Rouergue, coll. doAdo, 2009 - 250 pages - 11,50€
C'est l'histoire d'une attente, d'un vide et d'une absence de six mois. Le 17 novembre, en pleine nuit, Philippe quitte la maison. Dès le début du roman, on apprend que le garçon a été retrouvé par les gendarmes. Toute la famille attend alors son retour, fébrilement. Mais tandis que sa mère est visiblement soulagée et impatiente, Lia, la jeune soeur de quatorze ans, verse quelques larmes de frustration et de rage. Car elle en veut terriblement à son frère, elle veut comprendre la raison de son départ, son égoïsme, son manque de sensibilité, son indifférence envers ses proches, longtemps plongés dans l'angoisse de l'ignorance. Par sa faute.
L'histoire raconte donc les trois étapes de cette fugue, au moment où est annoncé le retour prochain de Philippe, puis ce qu'il s'est passé six mois auparavant, et enfin l'arrivée de l'adolescent, totalement métamorphosé, abrupt dans ses explications, maladroit et inconscient du mal qu'il fait. "Je n'avais pas envie de revenir", murmure-t-il pour simple information. Evidemment, l'indignation de Lia éclate au grand jour. Elle n'en veut pas de ce frère qui n'est plus le sien. Qu'il aille au diable avec ses théories sur leur monde formaté, rivé à la consommation et au capitalisme. Elle s'en moque, elle veut simplement renouer avec le frère disparu.
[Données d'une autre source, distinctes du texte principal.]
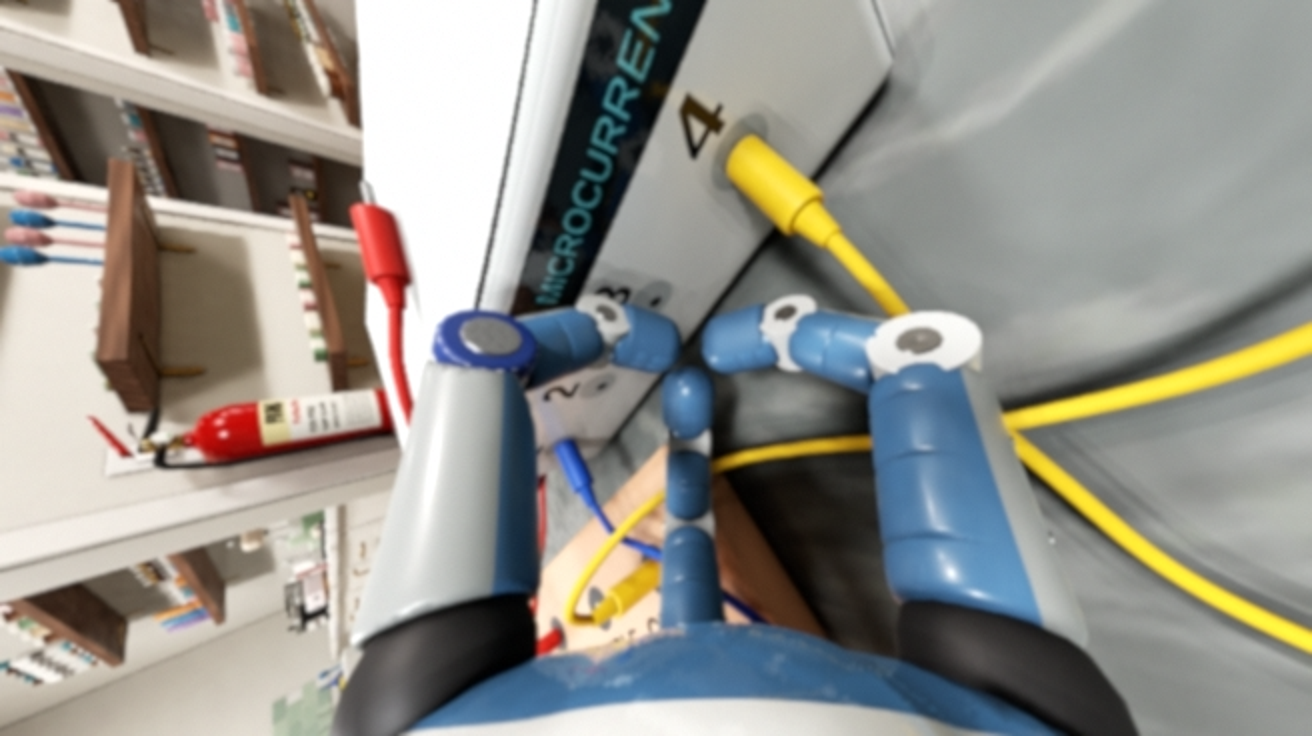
C'est une histoire tendre et violente à la fois, une histoire qui ne parle pas seulement d'une fugue mais de son effet dévastateur sur l'entourage. On sent une famille désunie et brisée à jamais, malgré la surface lisse, irréprochable, le cadre de vie confortable, la liberté au coeur même de l'éducation et du couple. Jamais de laisse, jamais de contraintes. Le système a failli, aujourd'hui tous peinent à se regarder dans le blanc des yeux pour accepter la vérité, et non plus à accuser l'autre d'une faute qui n'appartient à personne.
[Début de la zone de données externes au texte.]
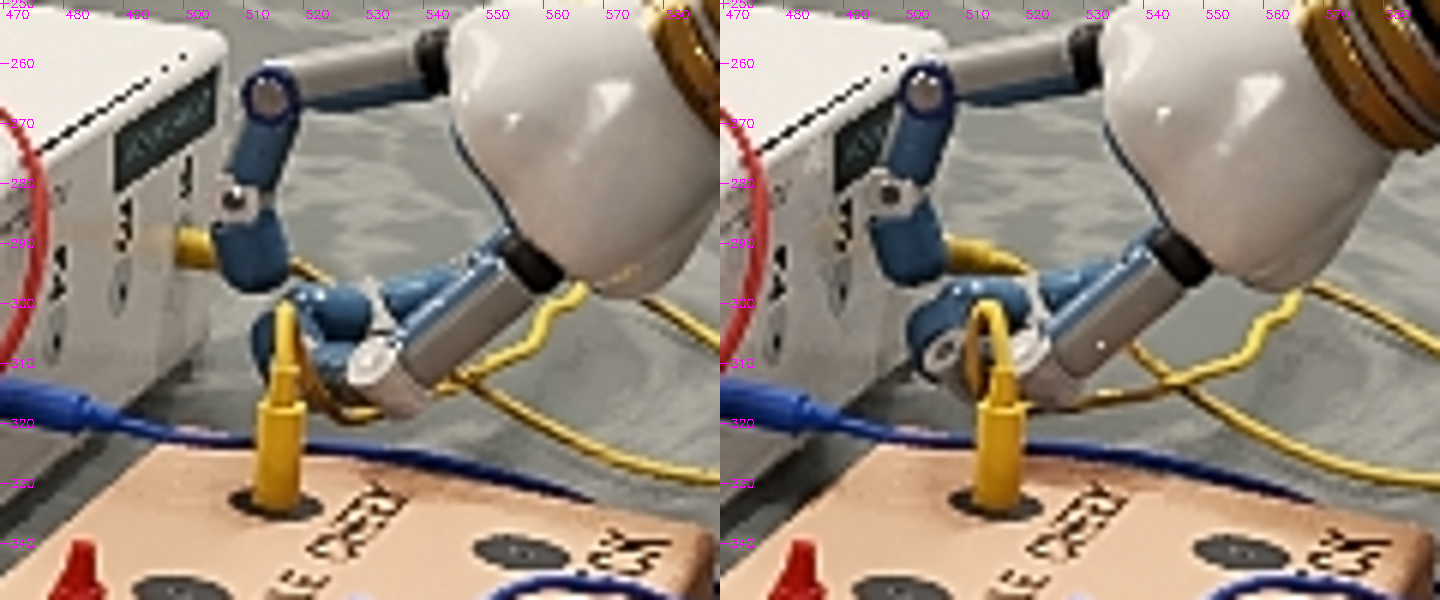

L'histoire développe aussi une finesse d'esprit très appréciable, cerne toute la perplexité du malaise adolescent et pousse ainsi les personnages à déraper puis à se remettre doucement, mais péniblement, sur les rails. L'histoire est racontée du point de vue de Lia, qui porte un oeil blasé sur les siens, en plus d'un goût amer dans la bouche. C'est un très bon roman, sensible et pudique, âpre et farouche. J'ai beaucoup aimé ce livre, dont le style et la justesse ont su personnellement me toucher.